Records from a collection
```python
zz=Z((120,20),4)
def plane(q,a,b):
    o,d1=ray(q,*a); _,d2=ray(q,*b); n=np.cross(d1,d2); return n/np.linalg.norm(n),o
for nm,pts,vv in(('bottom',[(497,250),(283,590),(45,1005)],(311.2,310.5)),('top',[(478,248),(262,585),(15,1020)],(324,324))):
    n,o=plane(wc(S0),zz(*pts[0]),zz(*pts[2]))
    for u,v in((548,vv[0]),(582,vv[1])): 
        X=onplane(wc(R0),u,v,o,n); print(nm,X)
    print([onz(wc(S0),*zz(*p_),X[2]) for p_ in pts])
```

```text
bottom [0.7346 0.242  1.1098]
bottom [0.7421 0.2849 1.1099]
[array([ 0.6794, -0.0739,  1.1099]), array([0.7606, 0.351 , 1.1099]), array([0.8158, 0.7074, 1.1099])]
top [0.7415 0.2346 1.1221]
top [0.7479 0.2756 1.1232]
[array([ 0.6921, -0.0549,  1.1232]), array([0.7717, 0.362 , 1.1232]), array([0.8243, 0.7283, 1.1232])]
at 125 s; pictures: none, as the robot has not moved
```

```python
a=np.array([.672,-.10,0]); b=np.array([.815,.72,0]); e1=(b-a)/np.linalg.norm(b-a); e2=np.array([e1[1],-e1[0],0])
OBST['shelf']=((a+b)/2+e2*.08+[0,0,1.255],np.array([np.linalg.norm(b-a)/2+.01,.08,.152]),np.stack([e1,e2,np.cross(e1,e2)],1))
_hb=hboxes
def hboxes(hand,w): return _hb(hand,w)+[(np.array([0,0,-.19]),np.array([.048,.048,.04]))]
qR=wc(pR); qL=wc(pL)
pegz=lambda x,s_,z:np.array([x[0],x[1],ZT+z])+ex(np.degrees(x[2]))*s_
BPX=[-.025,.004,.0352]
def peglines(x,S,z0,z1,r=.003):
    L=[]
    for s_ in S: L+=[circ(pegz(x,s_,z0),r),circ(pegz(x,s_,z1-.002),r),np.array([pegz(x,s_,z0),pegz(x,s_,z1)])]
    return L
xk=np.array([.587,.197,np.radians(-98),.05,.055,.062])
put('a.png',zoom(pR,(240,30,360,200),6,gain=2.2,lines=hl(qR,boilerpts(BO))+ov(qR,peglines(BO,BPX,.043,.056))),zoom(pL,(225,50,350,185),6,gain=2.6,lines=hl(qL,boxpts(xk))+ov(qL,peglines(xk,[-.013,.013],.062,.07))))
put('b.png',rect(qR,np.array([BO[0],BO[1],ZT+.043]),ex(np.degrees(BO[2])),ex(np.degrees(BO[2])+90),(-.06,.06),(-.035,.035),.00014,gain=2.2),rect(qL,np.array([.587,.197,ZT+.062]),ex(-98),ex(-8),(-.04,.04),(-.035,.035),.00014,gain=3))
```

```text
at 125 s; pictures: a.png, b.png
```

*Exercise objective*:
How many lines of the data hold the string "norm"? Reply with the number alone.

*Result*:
3